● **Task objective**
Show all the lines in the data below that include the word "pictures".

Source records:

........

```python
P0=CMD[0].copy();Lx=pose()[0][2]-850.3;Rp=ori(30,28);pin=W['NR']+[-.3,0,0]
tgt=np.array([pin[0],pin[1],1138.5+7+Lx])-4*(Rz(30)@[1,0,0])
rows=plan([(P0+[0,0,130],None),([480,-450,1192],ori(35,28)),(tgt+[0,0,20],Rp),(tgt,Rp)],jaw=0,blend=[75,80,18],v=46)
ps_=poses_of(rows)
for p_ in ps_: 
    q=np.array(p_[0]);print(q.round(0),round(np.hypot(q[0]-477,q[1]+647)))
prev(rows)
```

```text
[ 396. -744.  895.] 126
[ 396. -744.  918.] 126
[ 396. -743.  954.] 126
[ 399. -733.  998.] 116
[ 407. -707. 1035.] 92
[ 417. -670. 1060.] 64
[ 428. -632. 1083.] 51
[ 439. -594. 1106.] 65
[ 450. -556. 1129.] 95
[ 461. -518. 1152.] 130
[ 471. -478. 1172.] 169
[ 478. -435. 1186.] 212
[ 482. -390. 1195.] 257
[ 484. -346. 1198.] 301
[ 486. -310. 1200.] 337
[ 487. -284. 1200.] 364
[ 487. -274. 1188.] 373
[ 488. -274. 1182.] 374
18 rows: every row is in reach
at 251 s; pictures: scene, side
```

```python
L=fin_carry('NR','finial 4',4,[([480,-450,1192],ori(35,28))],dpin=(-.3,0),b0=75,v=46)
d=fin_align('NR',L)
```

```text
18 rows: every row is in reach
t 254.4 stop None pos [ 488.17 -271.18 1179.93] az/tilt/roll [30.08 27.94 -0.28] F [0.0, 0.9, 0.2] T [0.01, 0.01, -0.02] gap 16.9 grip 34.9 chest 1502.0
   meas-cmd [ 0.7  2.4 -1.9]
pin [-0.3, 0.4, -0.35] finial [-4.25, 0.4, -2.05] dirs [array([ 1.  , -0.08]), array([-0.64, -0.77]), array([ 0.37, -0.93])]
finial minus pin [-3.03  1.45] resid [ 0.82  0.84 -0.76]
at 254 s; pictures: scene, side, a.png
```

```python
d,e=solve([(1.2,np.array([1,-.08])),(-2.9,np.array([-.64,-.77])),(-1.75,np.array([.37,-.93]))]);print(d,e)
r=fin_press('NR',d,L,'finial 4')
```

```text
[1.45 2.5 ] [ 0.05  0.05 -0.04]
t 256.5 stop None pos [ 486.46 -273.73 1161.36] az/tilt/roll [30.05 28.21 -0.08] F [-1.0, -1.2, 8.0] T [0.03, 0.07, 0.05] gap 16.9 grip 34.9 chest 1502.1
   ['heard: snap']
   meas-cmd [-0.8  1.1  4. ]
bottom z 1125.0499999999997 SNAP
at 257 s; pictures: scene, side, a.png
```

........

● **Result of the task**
at 251 s; pictures: scene, side
at 254 s; pictures: scene, side, a.png
at 257 s; pictures: scene, side, a.png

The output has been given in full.